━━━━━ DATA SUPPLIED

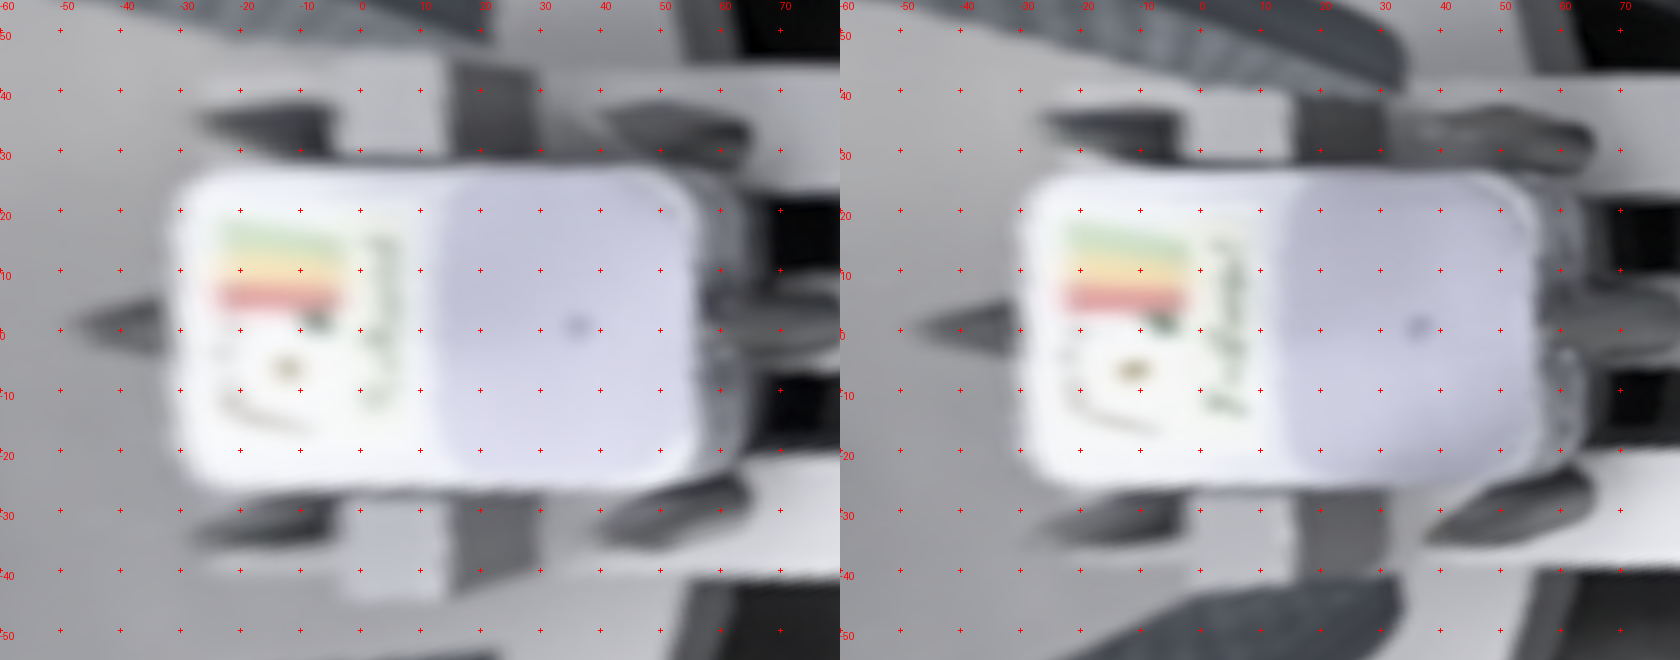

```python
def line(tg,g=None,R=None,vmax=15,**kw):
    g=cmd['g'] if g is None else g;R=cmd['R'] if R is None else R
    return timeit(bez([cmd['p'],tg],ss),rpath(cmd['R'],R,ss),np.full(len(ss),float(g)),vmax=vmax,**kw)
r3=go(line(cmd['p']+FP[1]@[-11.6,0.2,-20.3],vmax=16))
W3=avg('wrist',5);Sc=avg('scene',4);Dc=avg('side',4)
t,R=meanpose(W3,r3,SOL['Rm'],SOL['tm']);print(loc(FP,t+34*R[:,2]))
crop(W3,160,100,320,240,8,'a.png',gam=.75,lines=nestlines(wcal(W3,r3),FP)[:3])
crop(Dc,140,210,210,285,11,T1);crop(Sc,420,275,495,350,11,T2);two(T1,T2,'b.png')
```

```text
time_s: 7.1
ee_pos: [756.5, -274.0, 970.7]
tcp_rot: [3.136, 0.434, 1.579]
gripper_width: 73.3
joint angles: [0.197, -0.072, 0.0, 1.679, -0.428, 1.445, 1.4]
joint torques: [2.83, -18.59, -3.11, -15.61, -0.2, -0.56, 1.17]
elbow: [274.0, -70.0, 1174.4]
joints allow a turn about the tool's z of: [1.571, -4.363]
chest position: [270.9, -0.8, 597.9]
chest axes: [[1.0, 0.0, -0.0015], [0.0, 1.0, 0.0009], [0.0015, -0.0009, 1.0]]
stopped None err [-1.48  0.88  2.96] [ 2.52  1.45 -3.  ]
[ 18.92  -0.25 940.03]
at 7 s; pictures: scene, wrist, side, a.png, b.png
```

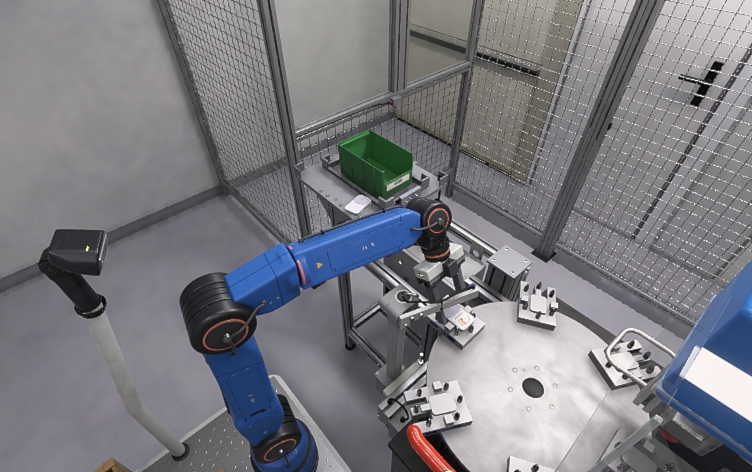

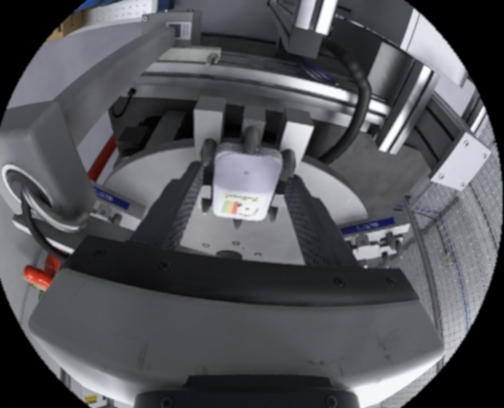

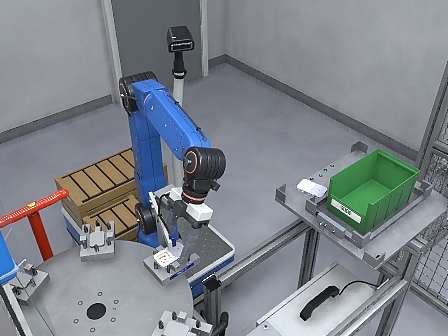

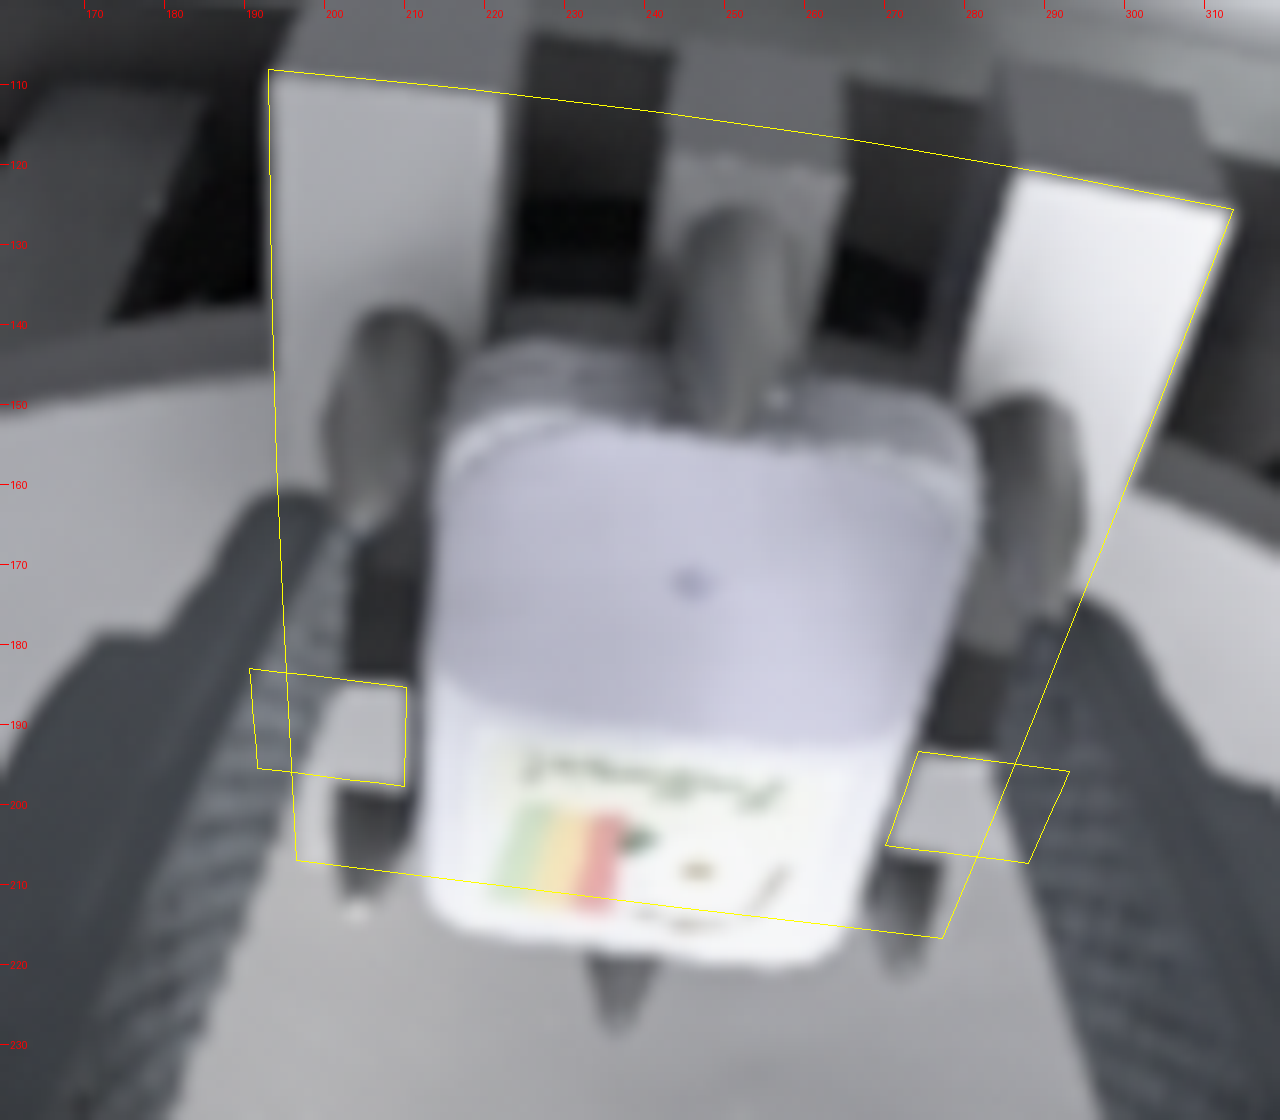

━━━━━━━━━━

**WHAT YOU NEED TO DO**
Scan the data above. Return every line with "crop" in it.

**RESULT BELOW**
crop(W3,160,100,320,240,8,'a.png',gam=.75,lines=nestlines(wcal(W3,r3),FP)[:3])
crop(Dc,140,210,210,285,11,T1);crop(Sc,420,275,495,350,11,T2);two(T1,T2,'b.png')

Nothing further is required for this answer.